Chanyeol拉开后门上了车,跟他说回吧。
“怎么样?”格拉莫问。
“什么怎么样,”后座的人换了个舒服的姿势,让他把车开回东边的宅子,老帕克在那里摆了家宴,若非这样,他甚至今天就想拉着朴检共享晚餐,“一个小案子而已,何况他不知道我是谁。”
“你应该小心些。倘若他是个聪明人,看着场下那些旁听的人衣服上的细节就能知道你大有来头。”

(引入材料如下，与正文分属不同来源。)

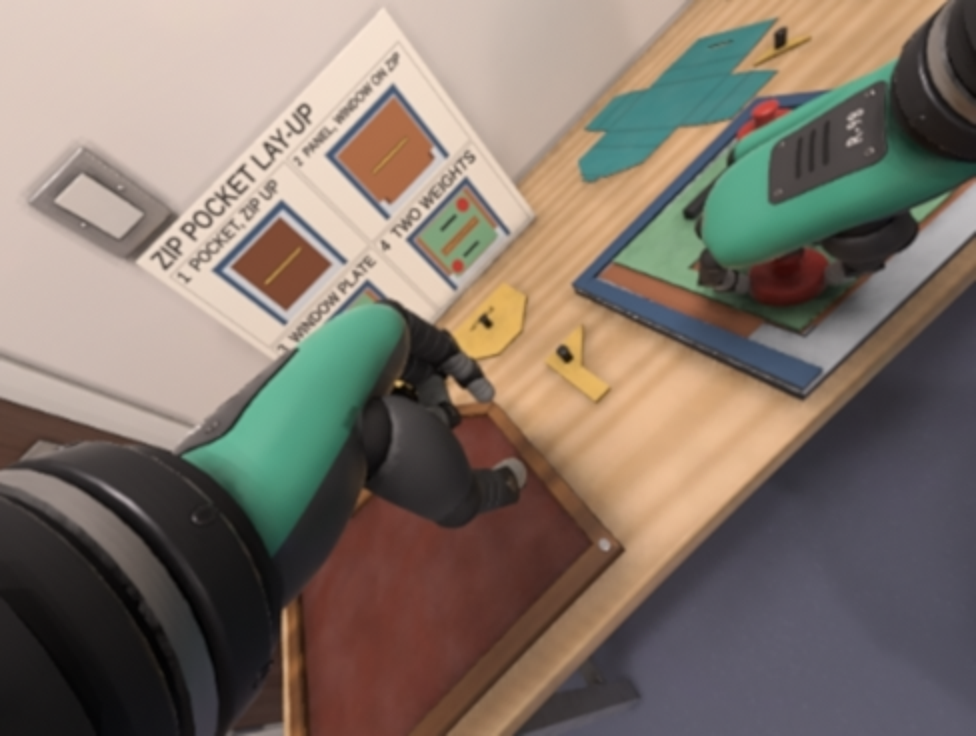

衣角上沾了一点烟灰,糟糕的烟草味比香水留香都要久,令人想到肮脏的街道,Chanyeol皱眉擦了手道:“他没有往下面看过。或许他是个聪明人,可是聪明人一旦自恃清高就愚钝了。”
格拉莫笑了一下,点了点头。
Park家的少爷闭目养神的间隙里想起朴检察官挺得笔直的腰杆,妥帖的西装,和那支截然相反的烟。他像是不会抽烟的人,拿烟的姿势也有些怪异,但是神态如同在享受那支烟,为那种刺鼻的味道放空。
是个有意思的人。
老帕克挂在他名下的公司不过是个空壳,一个洗钱的小小幌子自然会漏洞百出,留在手里不知道什么时候就成了祸患。Chanyeol急于脱手这家公司,他要它看起来是经营不善最终倒闭,所以因盗窃商业机密而臭名昭著的结局再好不过。
“我以为怎么也要物尽其用。”
“一个噩梦有什么好物尽其用,”他如此称呼这家公司,“既然要我回来,那也给我点新东西,我不想坐在全是眼线的大楼里办公,”车到了地方,Chanyeol脱掉了西装外套,像是随意地说了一句,“也不想坐在老Park的车里。”
格拉莫停下车,他建议Chanyeol去换身更为得体的衣服。Chanyeol开了门下车,摆手说不必了,他把西装丢在车里,让格拉莫与他一同进去。
关于格拉莫还在担心的不得体的衣服,他想了想说:“老帕克不会怪你的,或者你可以现在告诉他我就要穿着这件衬衫进去了。”